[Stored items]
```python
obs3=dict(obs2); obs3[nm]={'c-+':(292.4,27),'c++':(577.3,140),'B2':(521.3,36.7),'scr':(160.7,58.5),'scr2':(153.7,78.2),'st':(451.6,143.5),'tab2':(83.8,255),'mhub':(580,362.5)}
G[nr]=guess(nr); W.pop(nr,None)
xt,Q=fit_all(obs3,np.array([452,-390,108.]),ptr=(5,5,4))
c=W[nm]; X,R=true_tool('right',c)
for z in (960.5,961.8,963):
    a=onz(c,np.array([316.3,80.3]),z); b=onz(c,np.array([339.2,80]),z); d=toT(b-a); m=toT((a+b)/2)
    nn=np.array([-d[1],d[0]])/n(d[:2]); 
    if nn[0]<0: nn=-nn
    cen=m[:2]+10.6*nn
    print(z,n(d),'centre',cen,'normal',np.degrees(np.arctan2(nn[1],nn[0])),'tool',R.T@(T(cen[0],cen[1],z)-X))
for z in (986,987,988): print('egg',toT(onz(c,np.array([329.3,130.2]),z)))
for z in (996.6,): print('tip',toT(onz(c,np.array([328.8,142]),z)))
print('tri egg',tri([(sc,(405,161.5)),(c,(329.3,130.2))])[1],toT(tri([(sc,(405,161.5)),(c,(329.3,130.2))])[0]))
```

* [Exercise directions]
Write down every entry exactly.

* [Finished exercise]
```python
obs3=dict(obs2); obs3[nm]={'c-+':(292.4,27),'c++':(577.3,140),'B2':(521.3,36.7),'scr':(160.7,58.5),'scr2':(153.7,78.2),'st':(451.6,143.5),'tab2':(83.8,255),'mhub':(580,362.5)}
G[nr]=guess(nr); W.pop(nr,None)
xt,Q=fit_all(obs3,np.array([452,-390,108.]),ptr=(5,5,4))
c=W[nm]; X,R=true_tool('right',c)
for z in (960.5,961.8,963):
    a=onz(c,np.array([316.3,80.3]),z); b=onz(c,np.array([339.2,80]),z); d=toT(b-a); m=toT((a+b)/2)
    nn=np.array([-d[1],d[0]])/n(d[:2]); 
    if nn[0]<0: nn=-nn
    cen=m[:2]+10.6*nn
    print(z,n(d),'centre',cen,'normal',np.degrees(np.arctan2(nn[1],nn[0])),'tool',R.T@(T(cen[0],cen[1],z)-X))
for z in (986,987,988): print('egg',toT(onz(c,np.array([329.3,130.2]),z)))
for z in (996.6,): print('tip',toT(onz(c,np.array([328.8,142]),z)))
print('tri egg',tri([(sc,(405,161.5)),(c,(329.3,130.2))])[1],toT(tri([(sc,(405,161.5)),(c,(329.3,130.2))])[0]))
```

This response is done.